From the beginning, the museum committed itself to the art of its time. Founder Daniel Wadsworth supported emerging American artists—including Thomas Sully, whom Wadsworth commissioned to paint his portrait in 1807 (Fig. 2). The sitter’s faraway gaze and nonchalant pose suggest Wadsworth’s visionary character and attest to the talent that would make Sully the leading portrait painter of his day in Philadelphia.
Wadsworth’s private collection reflected his friendship with Hudson River School painter Thomas Cole. Wadsworth changed the history of American landscape painting by persuading Cole to accept Frederic Church, a young Hartford native, as his student. After only two years of study, Church made his first documented sale when the fledgling museum purchased his painting depicting the founding of Hartford, a scene with evocative biblical references to the Flight into Egypt (Fig. 3).

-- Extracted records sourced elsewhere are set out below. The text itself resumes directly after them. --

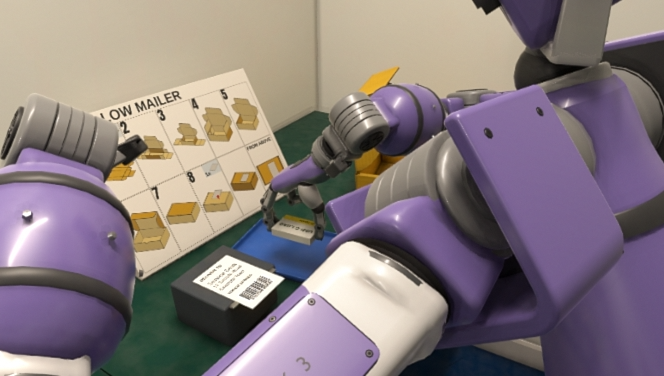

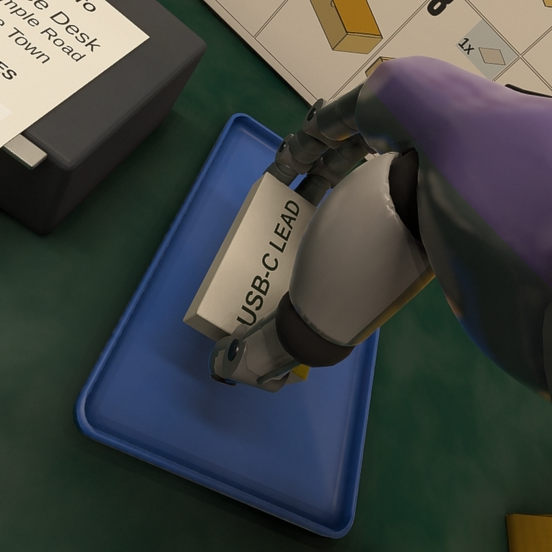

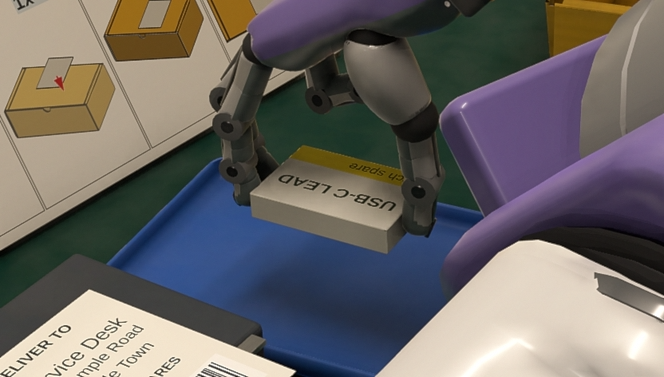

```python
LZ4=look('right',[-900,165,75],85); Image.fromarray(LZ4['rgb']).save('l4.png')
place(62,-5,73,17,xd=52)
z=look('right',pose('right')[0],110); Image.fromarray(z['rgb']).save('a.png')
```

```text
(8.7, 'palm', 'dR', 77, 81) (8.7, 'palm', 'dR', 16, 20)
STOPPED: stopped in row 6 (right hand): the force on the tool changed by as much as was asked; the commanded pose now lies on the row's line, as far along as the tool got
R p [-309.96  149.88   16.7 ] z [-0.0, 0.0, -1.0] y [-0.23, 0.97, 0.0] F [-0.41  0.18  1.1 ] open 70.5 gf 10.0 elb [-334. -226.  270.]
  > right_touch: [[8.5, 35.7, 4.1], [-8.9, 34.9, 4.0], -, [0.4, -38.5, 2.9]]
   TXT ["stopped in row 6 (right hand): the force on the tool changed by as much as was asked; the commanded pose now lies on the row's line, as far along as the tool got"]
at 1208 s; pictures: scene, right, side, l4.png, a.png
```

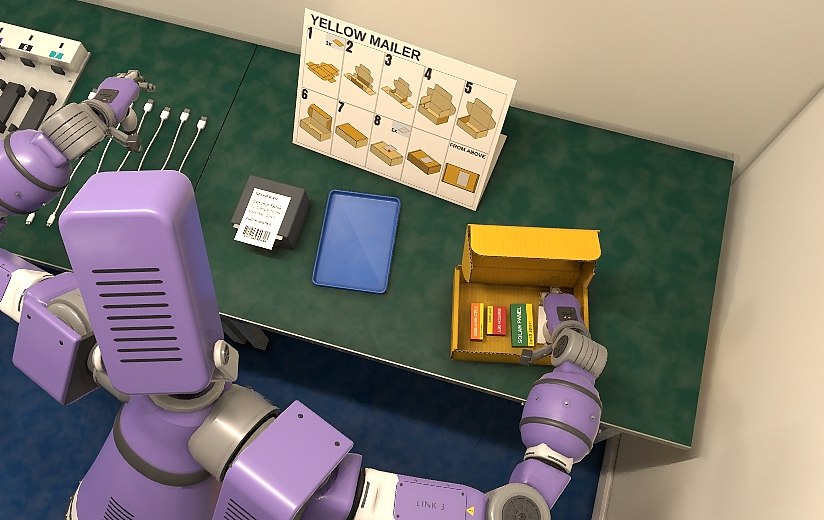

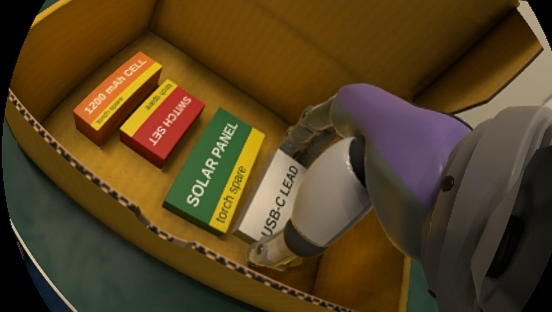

When Wadsworth died in 1848, his personal collection came to the museum, forming the foundational core of Hudson River School landscape paintings enriched through later purchases and gifts by donors such as Elizabeth Colt, the widow of firearms magnate Samuel Colt. In 1905, the Colt collection—masterpieces of nineteenth-century American and European paintings and decorative arts, including Samuel’s personal firearms—was bequeathed to the Atheneum. Elizabeth Colt also gave the museum $50,000 for an additional building. Soon after, Hartford-born banking tycoon J. Pierpont Morgan proposed erecting the Junius Spencer Morgan Memorial Building in his father’s honor. Both the Tudor Revival Colt Memorial Building of 1910 and the Beaux-Arts Morgan Memorial Building of 1910–1915 were designed by Benjamin Wistar Morris; the latter served as a prototype for the Pierpont Morgan wing of The Metropolitan Museum of Art.
In 1917, J. P. Morgan Jr. presented the Atheneum with more than 1,300 objects from his father’s collection of Greek and Roman antiquities and European decorative arts. Among the marvels was a seventeenth-century nautilus shell, cleverly transformed by a German goldsmith to resemble a snail, with the painted silver figure of a Moor—perhaps a personification of Africa—whimsically riding on top (Fig. 4). Morgan also donated his 1926 purchase of Wallace Nutting’s (1861–1941) extensive collection of early American furniture (Fig. 5) and wrought iron. Nutting, a congregational minister turned photographer, writer, and antiquarian, amassed a large collection of decorative arts for use in his popular hand-tinted “colonial” images and as prototypes for a reproduction furniture company. As the author of such standard works as Furniture of the Pilgrim Century and the three-volume Furniture Treasury, Nutting was a leading figure in the American Movement of the 1920s and 1930s.
In 1927—a propitious time for the museum that included a significant bequest honoring Ella Gallup Sumner and Mary Catlin Sumner—the trustees hired as director A. Everett “Chick” Austin Jr., who would serve until 1944. The young Harvard graduate presented America’s first Italian Baroque exhibition in 1930, a prelude to brilliant purchases of Baroque art with the Sumner Fund in the 1930s and 1940s. Among them was Caravaggio’s Saint Francis of Assisi in Ecstasy with the artist’s own face mirroring Christ’s suffering (Fig. 6).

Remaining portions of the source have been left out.